I often say that I love writing, which is true, but as with most loves, there exists a complex array of emotions for which the word is merely a cipher. The things we truly love cannot be separated from who we are.

Trying to Avoid the Pull of the Road

This identity-centric love happens to be a thing that many people have been able to monetize. Many people have found channels with which to share their work with others. It becomes expected that if you write, you do something with it. When I began my freshman year at U of M, I was interested in genetics. After I took my first science class though, and received the first C I’d ever gotten in my life, I wondered if maybe there were other career paths more suited to my strengths.
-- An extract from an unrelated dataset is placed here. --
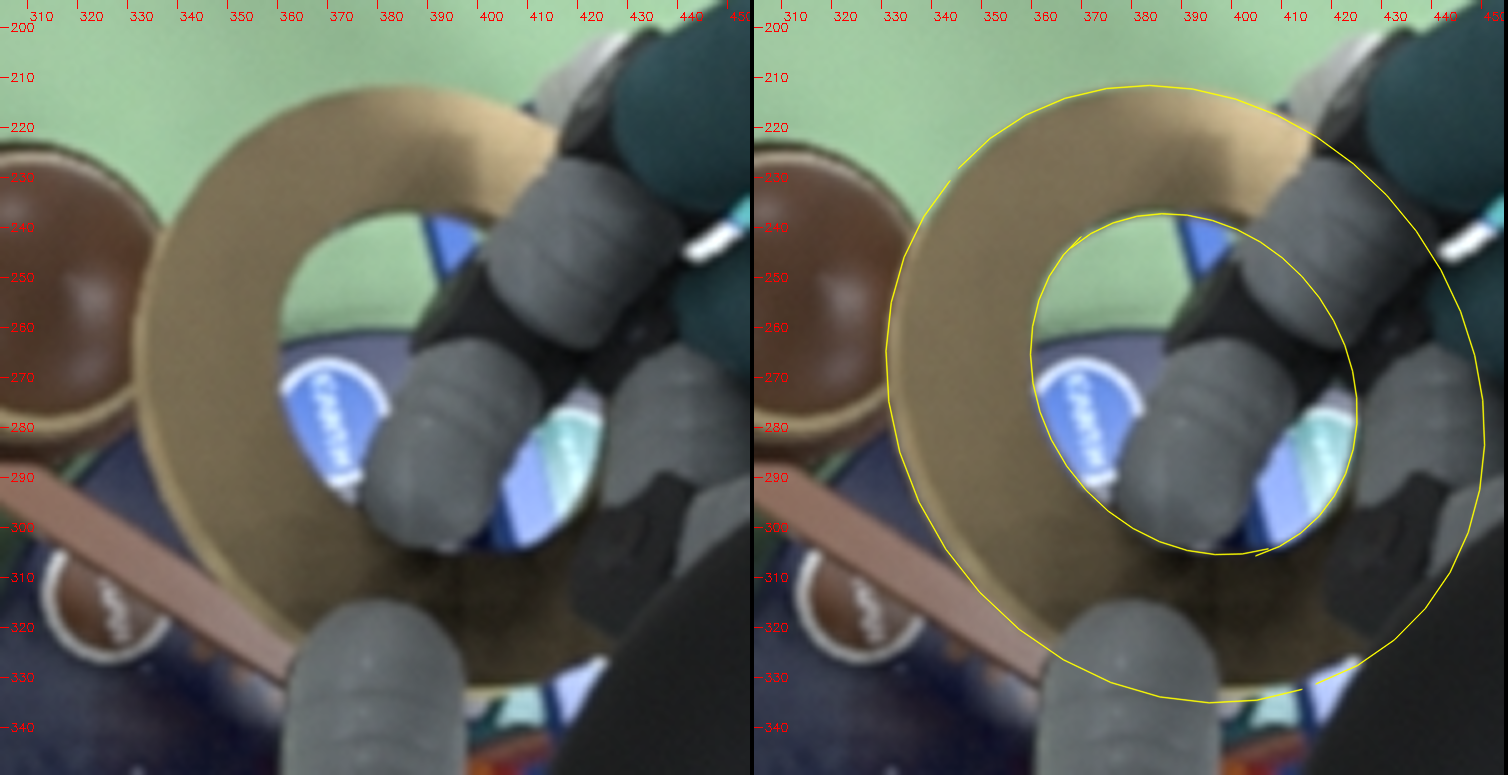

I didn’t know what those were, however. I knew I liked to read, and I liked to write, but the whole point of college was to prepare myself for an actual job and I knew I didn’t want to teach. I’m sure if I’d had a little more confidence in myself I could have successfully pursued the career in genetic counseling I thought I wanted. Later, I would get a C in a poetry class and it didn’t slow me down one bit. In the end though, I sat with an advisor in a little room in Angell Hall. It was time to declare a major. He did the best he could with one more unfocused liberal arts student and told me I should do what I loved, because that was the most important thing, and things would fall into place. I’m still not sure if this advice was sound, but the idea was reinforced throughout the years after I graduated. I feel like for a decade or so the message many Gen Xers received, a message amplified by talk show hosts and self-help books, was do what you love.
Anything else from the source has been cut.